Bei der entzündlichen Form dringt der Erreger tief in die Darmschleimhaut ein und löst dabei eine lokale und meist auch systemische Entzündungsreaktion aus. Zur Unterscheidung wird das klinische Erscheinungsbild herangezogen.
Drei klinische Hinweise, die für eine entzündliche Erreger- bedingte Durchfallerkrankung sprechen, sind:
- Fieber,
- Tenesmen / Bauchschmerzen,
- blutiger Stuhl.
Die Grenze zwischen beiden Formen ist fließend, denn manche Erreger können je nach Schweregrad der Infektion klinisch als nichtentzündlich oder entzündlich imponieren.
Die wichtigsten Anhaltspunkte für eine korrekte Diagnose liefern eine ausführliche Anamnese und die klinischen Zeichen. So sollte nach verzehrten Nahrungsmitteln, sozialem Umfeld, Auslandsaufenthalten, Antibiotikatherapien, Sexualverhalten und Begleiterkrankungen gefragt werden. Auch lokale Häufungen von Erreger-bedingten Diarrhöen und die Jahreszeit gilt es zu beachten.
Bei der klinischen Beurteilung ist die Einschätzung des Dehydratationszustands von großer Bedeutung. Tachykardie, (orthostatische) Hypotonie und Vigilanzminderung sprechen neben den klassischen Zeichen einer Dehydratation (trockene Zunge, stehende Hautfalten, verzögerte Kapillarfüllung) für ein fortgeschrittenes Stadium.
Bei der klinischen Beurteilung sind Zeichen für eine invasive, entzündliche Diarrhö sehr wichtig.
Größte Gefahr: Dehydration
Die größte Gefahr bei einer infektiösen Diarrhö geht von der Dehydratation aus.

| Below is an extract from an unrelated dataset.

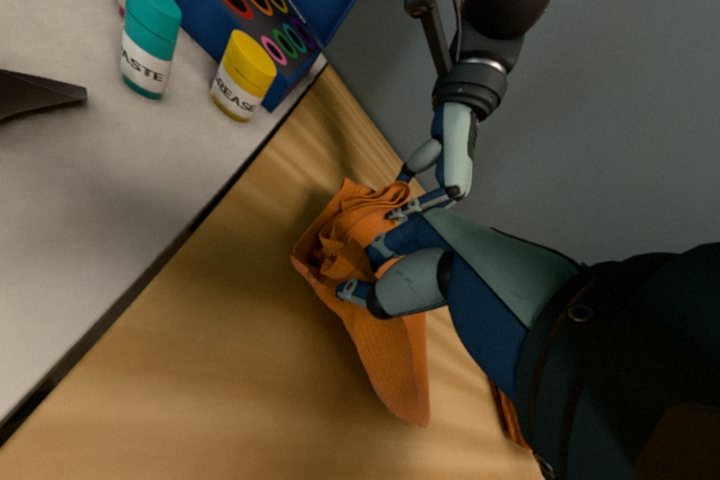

Bei der stationären Behandlung ist es vielfach üblich, den Flüssigkeitshaushalt durch eine intravenöse Therapie auszugleichen. Eine kostengünstige Alternative hierzu ist die orale Rehydratation durch eine Wasser-Salz-Glukose-Lösung. Sofern sie durchführbar ist, ist sie der intravenösen Therapie vorzuziehen.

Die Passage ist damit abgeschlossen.